Jaspers Zitat 6a – natürliche Krankheitseinheiten – Frage der Einheitspsychose

“ …, so bedrängt doch die Psychopathologie seit altersher die Frage: Wie findet sich denn alles im Einzelfall zusammen? Welche Krankheit, d.h. Krankheitseinheit liegt denn vor? Welche Krankheitseinheiten gibt es? Der Psychiater als Analytiker zergliedert einen Fall nach allen Richtungen, der Psychiater als Kliniker will eine Diagnose machen. Seit altersher ist auf diese Frage in doppeltem Sinne geantwortet. Die einen trugen die Lehre von der Einheitspsychose vor: es gibt gar keine Krankheitseinheiten in der Psychopathologie, es gibt eine ungeheure Mannigfaltigkeit von Variationen des Irreseins, die überall und nach allen Richtungen fließend ineinander übergehen.
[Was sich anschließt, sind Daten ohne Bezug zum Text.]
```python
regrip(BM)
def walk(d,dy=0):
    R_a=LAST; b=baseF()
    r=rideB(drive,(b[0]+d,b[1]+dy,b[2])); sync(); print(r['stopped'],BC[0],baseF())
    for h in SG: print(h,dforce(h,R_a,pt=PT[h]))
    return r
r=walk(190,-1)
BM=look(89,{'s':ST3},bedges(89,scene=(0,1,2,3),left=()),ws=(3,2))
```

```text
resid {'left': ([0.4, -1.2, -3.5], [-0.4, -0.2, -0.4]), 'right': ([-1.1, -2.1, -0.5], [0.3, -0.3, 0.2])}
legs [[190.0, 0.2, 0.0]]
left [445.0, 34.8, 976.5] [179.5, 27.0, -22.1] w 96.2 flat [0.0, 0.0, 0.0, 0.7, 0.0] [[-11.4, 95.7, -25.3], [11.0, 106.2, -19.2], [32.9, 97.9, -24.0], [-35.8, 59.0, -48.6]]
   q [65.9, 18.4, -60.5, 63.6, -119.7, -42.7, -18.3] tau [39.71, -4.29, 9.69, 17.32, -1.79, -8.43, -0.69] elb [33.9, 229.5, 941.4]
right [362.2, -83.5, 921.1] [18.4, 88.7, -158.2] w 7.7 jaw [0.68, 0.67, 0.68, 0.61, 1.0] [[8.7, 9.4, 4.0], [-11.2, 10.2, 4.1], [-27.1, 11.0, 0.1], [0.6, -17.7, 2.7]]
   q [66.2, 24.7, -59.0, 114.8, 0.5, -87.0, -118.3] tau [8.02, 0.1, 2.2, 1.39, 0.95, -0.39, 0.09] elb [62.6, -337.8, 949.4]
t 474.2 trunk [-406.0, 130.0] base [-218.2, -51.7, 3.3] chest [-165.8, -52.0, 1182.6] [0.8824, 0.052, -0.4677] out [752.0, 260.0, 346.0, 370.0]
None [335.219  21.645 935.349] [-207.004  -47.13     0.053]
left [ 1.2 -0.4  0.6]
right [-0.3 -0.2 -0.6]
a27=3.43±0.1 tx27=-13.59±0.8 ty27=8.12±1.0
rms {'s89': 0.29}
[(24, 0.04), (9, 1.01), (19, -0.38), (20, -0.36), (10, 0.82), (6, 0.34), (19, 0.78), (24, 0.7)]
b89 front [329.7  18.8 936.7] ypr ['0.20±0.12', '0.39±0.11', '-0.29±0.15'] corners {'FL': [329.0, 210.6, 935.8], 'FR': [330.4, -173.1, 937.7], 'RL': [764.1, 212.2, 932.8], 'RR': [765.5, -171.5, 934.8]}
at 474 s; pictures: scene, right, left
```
Die anderen lehrten: es ist die Hauptaufgabe der Psychiatrie, die natürlichen Krankheitseinheiten zu finden, die prinzipiell voneinander getrennt sind, denen Symptomatologie, Verlauf, Ursache und körperlicher Befund charakteristisch gemeinsam sind, zwischen denen keine Übergänge bestehen.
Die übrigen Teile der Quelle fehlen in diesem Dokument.